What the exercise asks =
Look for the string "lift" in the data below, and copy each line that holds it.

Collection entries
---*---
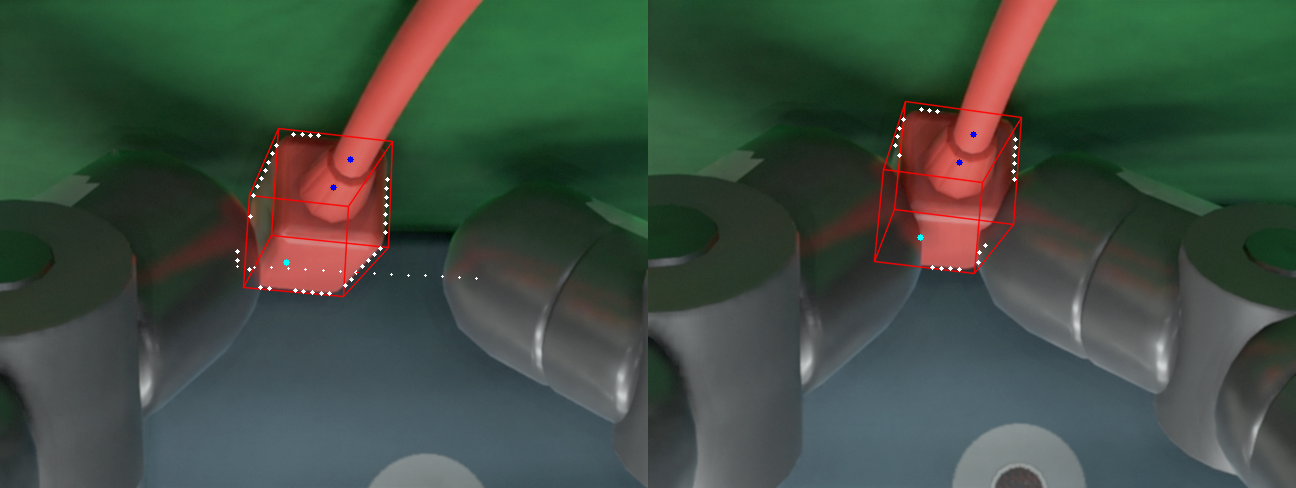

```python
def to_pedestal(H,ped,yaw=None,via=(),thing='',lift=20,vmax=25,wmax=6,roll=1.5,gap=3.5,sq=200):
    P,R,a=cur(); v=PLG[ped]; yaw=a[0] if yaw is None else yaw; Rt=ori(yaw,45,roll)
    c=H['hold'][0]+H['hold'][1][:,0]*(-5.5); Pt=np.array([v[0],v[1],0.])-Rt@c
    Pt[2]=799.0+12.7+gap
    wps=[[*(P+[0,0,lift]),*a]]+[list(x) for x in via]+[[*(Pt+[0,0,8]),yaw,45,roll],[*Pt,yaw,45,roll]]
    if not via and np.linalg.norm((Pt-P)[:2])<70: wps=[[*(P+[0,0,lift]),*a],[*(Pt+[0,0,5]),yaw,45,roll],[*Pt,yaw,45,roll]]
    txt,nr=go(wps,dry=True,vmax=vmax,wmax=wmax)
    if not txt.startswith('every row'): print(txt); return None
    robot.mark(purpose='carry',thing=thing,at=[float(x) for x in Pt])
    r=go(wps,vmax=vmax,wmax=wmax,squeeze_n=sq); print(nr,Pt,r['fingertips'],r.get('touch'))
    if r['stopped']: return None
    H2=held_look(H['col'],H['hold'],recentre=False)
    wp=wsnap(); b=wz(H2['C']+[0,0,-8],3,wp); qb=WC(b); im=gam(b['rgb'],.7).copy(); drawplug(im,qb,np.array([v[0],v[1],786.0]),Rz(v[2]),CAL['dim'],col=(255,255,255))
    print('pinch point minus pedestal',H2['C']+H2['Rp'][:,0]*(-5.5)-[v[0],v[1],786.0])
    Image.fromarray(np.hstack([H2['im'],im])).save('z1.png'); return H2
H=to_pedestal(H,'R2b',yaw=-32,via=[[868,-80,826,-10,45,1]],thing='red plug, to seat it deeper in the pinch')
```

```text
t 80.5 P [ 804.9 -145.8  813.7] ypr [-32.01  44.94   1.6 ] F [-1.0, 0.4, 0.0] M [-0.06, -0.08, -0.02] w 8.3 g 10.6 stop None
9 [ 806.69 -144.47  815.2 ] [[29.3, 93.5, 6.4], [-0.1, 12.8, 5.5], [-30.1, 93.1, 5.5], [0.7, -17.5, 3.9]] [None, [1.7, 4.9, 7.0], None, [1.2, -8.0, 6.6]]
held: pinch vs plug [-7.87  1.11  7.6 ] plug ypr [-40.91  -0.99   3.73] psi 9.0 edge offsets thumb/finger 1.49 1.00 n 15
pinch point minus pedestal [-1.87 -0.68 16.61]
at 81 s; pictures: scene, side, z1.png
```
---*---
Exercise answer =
def to_pedestal(H,ped,yaw=None,via=(),thing='',lift=20,vmax=25,wmax=6,roll=1.5,gap=3.5,sq=200):
    wps=[[*(P+[0,0,lift]),*a]]+[list(x) for x in via]+[[*(Pt+[0,0,8]),yaw,45,roll],[*Pt,yaw,45,roll]]
    if not via and np.linalg.norm((Pt-P)[:2])<70: wps=[[*(P+[0,0,lift]),*a],[*(Pt+[0,0,5]),yaw,45,roll],[*Pt,yaw,45,roll]]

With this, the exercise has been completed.